莱文小姐太好奇了。她问我们为何刚好有如此多霍普成熟期画作的草图。她推测得很正确,这些东西不可能与霍普少年时代的作品一起存储在奈亚镇房屋的阁楼里。我的妻子露丝进一步解释道:“作为遗产受赠人,当霍普的作品被送到惠特尼美术馆后,桑伯恩牧师被允许购买霍普纽约工作室里的物件。里面所有的物件总价值不过一百多美元。我们占了这个便宜,买下了一个矮脚柜、一个高脚柜,以及其他一些荷兰古董家具。嗨,真想不到!我们在梳妆台的抽屉里发现了成堆的霍普作品的草图。”莱文小姐似乎对这个解释很满意。
接着在冬天,她又拜访了我们位于佛罗里达州墨尔本海滩的冬日之家,我在那里存放了更多的霍普作品。她用美术馆的经费安排了一名专业的摄影师,记录下了我们的每一幅霍普作品,放进了她为美术馆编撰的霍普作品完整目录。这将让后人知道它们的真实性。她做了我需要她做的事。
就在那个冬天,肯尼迪画廊的劳伦斯·弗莱施曼组织了一场爱德华·霍普作品展。其中所有的早期作品以及一些后来的绘画都来自我的收藏。他又添加了一些从别处买来的画作,但在作品目录中却绝口不提我所付出的非凡努力。我为此感到恼怒,不愿意再和他有进一步的生意往来。他请了莱文小姐和在惠特尼美术馆操办霍普作品展的劳埃德·古德里奇来为自己的作品目录写介绍说明,但没有一个人提到我。
当1979年莱文小姐在惠特尼组织她的第一场爱德华·霍普作品展时,我从自己的收藏中借出了许多他的插画和一些绘画。是我在它们无人问津的时候,将它们从奈亚镇的阁楼中拯救出来的。我惊讶地发现,虽然她感谢了我,但她并未认可我是爱德华和乔·霍普的密友,如同我告诉她的那样。似乎一直以来她都怀疑我的说辞。那为什么我还要满足她的要求,与她分享我收藏的霍普书信呢?
在我的收藏中,包含了从阁楼中找到的所有霍普家族的照片和书信。我有霍普从巴黎写给家里的信,以及1925年他刚与乔结婚不久,去往圣达菲的途中写给母亲的信。我还有两本霍普的记录册,其中一本我卖给了肯尼迪画廊。结果,劳埃德·古德里奇将乔在遗嘱中留给他的那些记录册都给了惠特尼美术馆。而我的两本记录册从未被计入遗产中。

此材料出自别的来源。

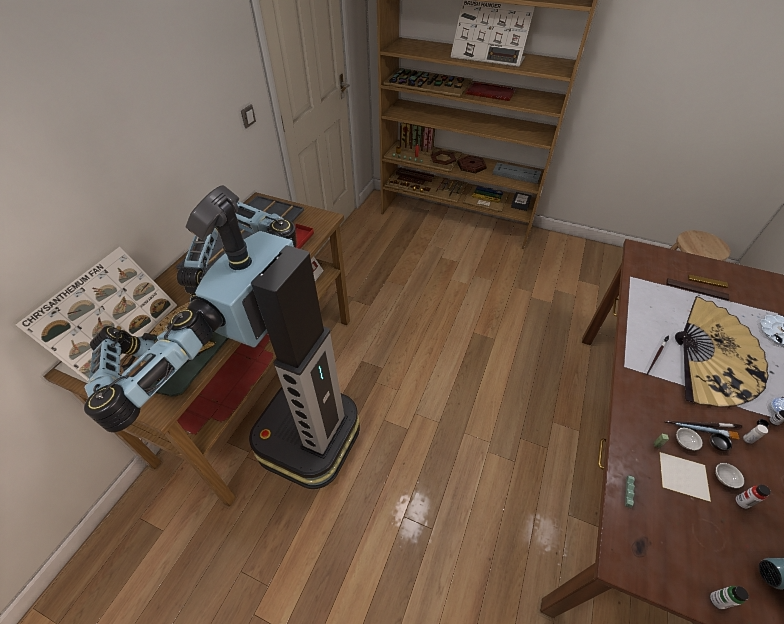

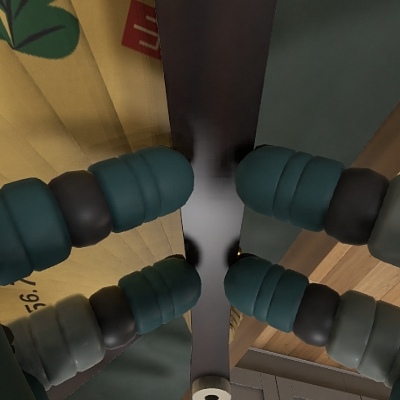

1980年,莱文小姐在惠特尼美术馆开了她的第二场大型霍普作品展:《爱德华·霍普:艺术与艺术家》。再一次,我觉得她并没有为我在霍普身上所做的大量工作正名。最后,我借给她一些霍普的信件和其他文档。她引用了它们,甚至在没得到我允许的情况下复印了它们。我找到了她的老板——美术馆馆长汤姆·阿姆斯特朗。他想要我仍然持有的那本最重要的记录册。我说:“好,我们可以谈谈。”结果表明,莱文小姐对她的老板声称我从霍普工作室和奈亚镇老房阁楼里拿的那些作品是偷来的。阿姆斯特朗和我一致认为,这件事绝对不能公之于众。他主动提出,只要我愿意放弃记录册和其他一些物件,他就解雇莱文小姐。我们达成了协议。其他的,则像他说的,已成为了历史。我作为爱德华·霍普作品收藏家的身份现在得以确立。我的子孙将会继承我的遗产。
[盖尔·莱文1976—1984年担任惠特尼美术馆爱德华·霍普作品的策展人。她编撰的霍普作品目录于1995年由诺顿出版公司(W.W.Norton & Co.)为惠特尼美术馆出版发行。
阿萨耶·R.桑伯恩二世于2007年11月18日在佛罗里达州庆典镇的家中去世,享年91岁。本故事中涉及的所有人,只有作者目前依然健在。]
(刘洲 译)
【注释】
[1]7世纪时,荷兰移民于现今纽约市曼哈顿南部地区定居,将该地区命名为新阿 姆斯特丹。